Born: September 12, 1945; Died: September 30, 2012.
Professor Rob Ball, who has died aged 67, was one of the longest serving employees of Stirling University, with more than 40 years' service. He was professor of public service management, with extensive practical experience of the public sector and particular interest in local government, higher education and the health service.
Having studied physics at Balliol College, Oxford he went on to take an MSc at Birmingham University. Early in his career he worked in management services for the Milk Marketing Board and, in 1969, he became a planning officer at Stirling University.
At Stirling he registered for a PhD and soon changed career to become a lecturer in management science.
More recently he held senior management posts – three years as head of department and six years as dean of the faculty of management. He was a member of the University Court and Academic Council.

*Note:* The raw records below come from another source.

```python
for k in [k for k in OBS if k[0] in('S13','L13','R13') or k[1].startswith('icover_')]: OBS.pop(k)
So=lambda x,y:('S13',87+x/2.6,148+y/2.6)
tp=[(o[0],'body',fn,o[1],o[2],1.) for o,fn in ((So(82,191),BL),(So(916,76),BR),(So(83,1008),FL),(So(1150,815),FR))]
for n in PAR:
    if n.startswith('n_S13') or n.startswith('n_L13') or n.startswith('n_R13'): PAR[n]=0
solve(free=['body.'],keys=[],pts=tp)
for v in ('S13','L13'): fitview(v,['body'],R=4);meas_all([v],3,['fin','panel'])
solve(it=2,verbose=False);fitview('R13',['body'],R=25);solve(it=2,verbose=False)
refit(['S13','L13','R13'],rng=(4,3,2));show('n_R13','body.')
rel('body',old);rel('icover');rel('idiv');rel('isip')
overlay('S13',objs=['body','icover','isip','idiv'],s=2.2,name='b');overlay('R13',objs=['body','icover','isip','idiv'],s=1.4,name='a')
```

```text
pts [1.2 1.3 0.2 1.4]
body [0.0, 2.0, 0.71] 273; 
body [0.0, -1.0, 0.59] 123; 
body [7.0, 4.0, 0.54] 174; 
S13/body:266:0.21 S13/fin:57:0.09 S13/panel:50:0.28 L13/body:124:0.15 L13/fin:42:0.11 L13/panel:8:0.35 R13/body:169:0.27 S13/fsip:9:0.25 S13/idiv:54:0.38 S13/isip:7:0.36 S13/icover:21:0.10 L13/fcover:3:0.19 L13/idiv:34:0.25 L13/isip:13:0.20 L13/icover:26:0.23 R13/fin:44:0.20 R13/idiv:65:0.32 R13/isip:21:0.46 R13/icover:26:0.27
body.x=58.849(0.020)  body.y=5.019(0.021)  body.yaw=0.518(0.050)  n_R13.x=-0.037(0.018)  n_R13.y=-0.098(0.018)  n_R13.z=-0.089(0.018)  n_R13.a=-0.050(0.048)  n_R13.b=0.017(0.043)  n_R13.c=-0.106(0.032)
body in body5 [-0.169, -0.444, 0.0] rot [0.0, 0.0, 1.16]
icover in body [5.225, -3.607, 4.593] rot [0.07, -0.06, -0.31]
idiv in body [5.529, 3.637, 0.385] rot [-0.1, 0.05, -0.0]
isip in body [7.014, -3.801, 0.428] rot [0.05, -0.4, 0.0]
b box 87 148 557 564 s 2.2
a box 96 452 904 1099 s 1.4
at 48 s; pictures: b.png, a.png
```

Prof Ball served as a local government councillor for more than 20 years, taking on the different roles of convenor of transport, planning, finance, policy, education and social and economic development committees.
He was an advisor to the Education Committee of the Scottish Parliament and served as a consultant to the Scottish Executive.
He was also adjunct professor at the Institute for Public Sector Management and Policy at Flinders University in South Australia. In 2007 he was a visiting professor at Flinders and he spent some time as a visiting research fellow at the Public Policy Unit at Oxford University.
Prof Ball published in a broad range of top public management journals and secured extensive research funding. He was coordinator of the Public Sector Management Research Group.
His most recent projects included critical evaluations of the managerial and economic aspects of public private partnerships (PPPs) with Professor Dave King, which received international interest.
He recently completed a comparative study of PPPs in the UK and Australia, which identified a number of similarities but also a number of striking differences between the two countries.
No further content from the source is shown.